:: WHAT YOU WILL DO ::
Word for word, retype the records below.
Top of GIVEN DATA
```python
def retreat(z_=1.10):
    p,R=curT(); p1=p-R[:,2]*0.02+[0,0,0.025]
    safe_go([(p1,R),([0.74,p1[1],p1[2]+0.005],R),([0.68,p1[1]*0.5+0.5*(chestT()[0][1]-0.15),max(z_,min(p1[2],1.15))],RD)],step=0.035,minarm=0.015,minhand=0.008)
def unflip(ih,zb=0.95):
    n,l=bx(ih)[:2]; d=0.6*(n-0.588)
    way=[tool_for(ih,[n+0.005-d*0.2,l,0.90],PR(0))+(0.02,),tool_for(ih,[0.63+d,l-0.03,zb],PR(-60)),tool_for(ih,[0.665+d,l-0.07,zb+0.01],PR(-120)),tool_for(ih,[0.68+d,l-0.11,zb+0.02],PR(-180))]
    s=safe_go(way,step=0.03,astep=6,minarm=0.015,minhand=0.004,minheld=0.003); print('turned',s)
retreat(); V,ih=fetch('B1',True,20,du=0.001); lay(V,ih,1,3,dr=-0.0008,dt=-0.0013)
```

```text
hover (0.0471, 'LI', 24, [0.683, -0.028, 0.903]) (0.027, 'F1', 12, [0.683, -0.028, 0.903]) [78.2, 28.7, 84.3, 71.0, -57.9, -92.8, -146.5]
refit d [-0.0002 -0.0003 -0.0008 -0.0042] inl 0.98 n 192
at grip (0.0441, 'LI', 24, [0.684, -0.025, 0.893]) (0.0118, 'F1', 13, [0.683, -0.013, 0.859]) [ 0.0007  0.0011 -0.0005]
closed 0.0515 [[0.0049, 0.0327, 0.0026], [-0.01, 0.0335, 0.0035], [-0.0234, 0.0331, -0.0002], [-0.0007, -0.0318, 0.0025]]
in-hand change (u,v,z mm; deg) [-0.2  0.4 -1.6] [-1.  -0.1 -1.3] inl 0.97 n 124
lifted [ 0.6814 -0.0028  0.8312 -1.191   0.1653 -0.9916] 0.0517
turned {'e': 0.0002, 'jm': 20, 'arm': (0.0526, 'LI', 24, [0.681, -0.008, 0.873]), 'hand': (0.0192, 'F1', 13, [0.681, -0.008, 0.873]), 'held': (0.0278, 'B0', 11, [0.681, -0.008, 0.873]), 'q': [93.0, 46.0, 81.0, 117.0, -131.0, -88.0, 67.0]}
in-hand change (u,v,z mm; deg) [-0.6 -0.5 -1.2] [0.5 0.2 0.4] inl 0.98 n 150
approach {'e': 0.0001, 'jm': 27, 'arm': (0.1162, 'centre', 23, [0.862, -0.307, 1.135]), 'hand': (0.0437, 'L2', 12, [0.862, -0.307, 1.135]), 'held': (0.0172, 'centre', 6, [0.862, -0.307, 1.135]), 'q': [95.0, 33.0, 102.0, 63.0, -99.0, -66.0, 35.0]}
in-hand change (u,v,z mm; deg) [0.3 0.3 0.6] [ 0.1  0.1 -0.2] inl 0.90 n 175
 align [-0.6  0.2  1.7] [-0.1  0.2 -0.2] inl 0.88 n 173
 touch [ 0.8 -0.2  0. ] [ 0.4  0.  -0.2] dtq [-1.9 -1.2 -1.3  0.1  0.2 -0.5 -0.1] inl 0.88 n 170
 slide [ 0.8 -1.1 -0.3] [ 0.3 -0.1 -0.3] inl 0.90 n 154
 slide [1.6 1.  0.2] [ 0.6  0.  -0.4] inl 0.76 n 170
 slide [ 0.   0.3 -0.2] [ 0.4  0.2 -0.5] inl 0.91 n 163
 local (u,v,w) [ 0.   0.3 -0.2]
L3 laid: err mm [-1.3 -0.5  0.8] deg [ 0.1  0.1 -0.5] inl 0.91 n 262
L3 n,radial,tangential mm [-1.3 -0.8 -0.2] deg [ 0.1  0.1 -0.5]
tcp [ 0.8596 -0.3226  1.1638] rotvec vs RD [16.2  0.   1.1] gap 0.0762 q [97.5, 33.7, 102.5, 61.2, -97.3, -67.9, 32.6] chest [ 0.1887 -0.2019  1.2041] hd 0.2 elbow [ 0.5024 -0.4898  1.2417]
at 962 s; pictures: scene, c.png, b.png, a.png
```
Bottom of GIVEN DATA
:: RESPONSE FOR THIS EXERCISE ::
```python
def retreat(z_=1.10):
    p,R=curT(); p1=p-R[:,2]*0.02+[0,0,0.025]
    safe_go([(p1,R),([0.74,p1[1],p1[2]+0.005],R),([0.68,p1[1]*0.5+0.5*(chestT()[0][1]-0.15),max(z_,min(p1[2],1.15))],RD)],step=0.035,minarm=0.015,minhand=0.008)
def unflip(ih,zb=0.95):
    n,l=bx(ih)[:2]; d=0.6*(n-0.588)
    way=[tool_for(ih,[n+0.005-d*0.2,l,0.90],PR(0))+(0.02,),tool_for(ih,[0.63+d,l-0.03,zb],PR(-60)),tool_for(ih,[0.665+d,l-0.07,zb+0.01],PR(-120)),tool_for(ih,[0.68+d,l-0.11,zb+0.02],PR(-180))]
    s=safe_go(way,step=0.03,astep=6,minarm=0.015,minhand=0.004,minheld=0.003); print('turned',s)
retreat(); V,ih=fetch('B1',True,20,du=0.001); lay(V,ih,1,3,dr=-0.0008,dt=-0.0013)
```

```text
hover (0.0471, 'LI', 24, [0.683, -0.028, 0.903]) (0.027, 'F1', 12, [0.683, -0.028, 0.903]) [78.2, 28.7, 84.3, 71.0, -57.9, -92.8, -146.5]
refit d [-0.0002 -0.0003 -0.0008 -0.0042] inl 0.98 n 192
at grip (0.0441, 'LI', 24, [0.684, -0.025, 0.893]) (0.0118, 'F1', 13, [0.683, -0.013, 0.859]) [ 0.0007  0.0011 -0.0005]
closed 0.0515 [[0.0049, 0.0327, 0.0026], [-0.01, 0.0335, 0.0035], [-0.0234, 0.0331, -0.0002], [-0.0007, -0.0318, 0.0025]]
in-hand change (u,v,z mm; deg) [-0.2  0.4 -1.6] [-1.  -0.1 -1.3] inl 0.97 n 124
lifted [ 0.6814 -0.0028  0.8312 -1.191   0.1653 -0.9916] 0.0517
turned {'e': 0.0002, 'jm': 20, 'arm': (0.0526, 'LI', 24, [0.681, -0.008, 0.873]), 'hand': (0.0192, 'F1', 13, [0.681, -0.008, 0.873]), 'held': (0.0278, 'B0', 11, [0.681, -0.008, 0.873]), 'q': [93.0, 46.0, 81.0, 117.0, -131.0, -88.0, 67.0]}
in-hand change (u,v,z mm; deg) [-0.6 -0.5 -1.2] [0.5 0.2 0.4] inl 0.98 n 150
approach {'e': 0.0001, 'jm': 27, 'arm': (0.1162, 'centre', 23, [0.862, -0.307, 1.135]), 'hand': (0.0437, 'L2', 12, [0.862, -0.307, 1.135]), 'held': (0.0172, 'centre', 6, [0.862, -0.307, 1.135]), 'q': [95.0, 33.0, 102.0, 63.0, -99.0, -66.0, 35.0]}
in-hand change (u,v,z mm; deg) [0.3 0.3 0.6] [ 0.1  0.1 -0.2] inl 0.90 n 175
 align [-0.6  0.2  1.7] [-0.1  0.2 -0.2] inl 0.88 n 173
 touch [ 0.8 -0.2  0. ] [ 0.4  0.  -0.2] dtq [-1.9 -1.2 -1.3  0.1  0.2 -0.5 -0.1] inl 0.88 n 170
 slide [ 0.8 -1.1 -0.3] [ 0.3 -0.1 -0.3] inl 0.90 n 154
 slide [1.6 1.  0.2] [ 0.6  0.  -0.4] inl 0.76 n 170
 slide [ 0.   0.3 -0.2] [ 0.4  0.2 -0.5] inl 0.91 n 163
 local (u,v,w) [ 0.   0.3 -0.2]
L3 laid: err mm [-1.3 -0.5  0.8] deg [ 0.1  0.1 -0.5] inl 0.91 n 262
L3 n,radial,tangential mm [-1.3 -0.8 -0.2] deg [ 0.1  0.1 -0.5]
tcp [ 0.8596 -0.3226  1.1638] rotvec vs RD [16.2  0.   1.1] gap 0.0762 q [97.5, 33.7, 102.5, 61.2, -97.3, -67.9, 32.6] chest [ 0.1887 -0.2019  1.2041] hd 0.2 elbow [ 0.5024 -0.4898  1.2417]
at 962 s; pictures: scene, c.png, b.png, a.png
```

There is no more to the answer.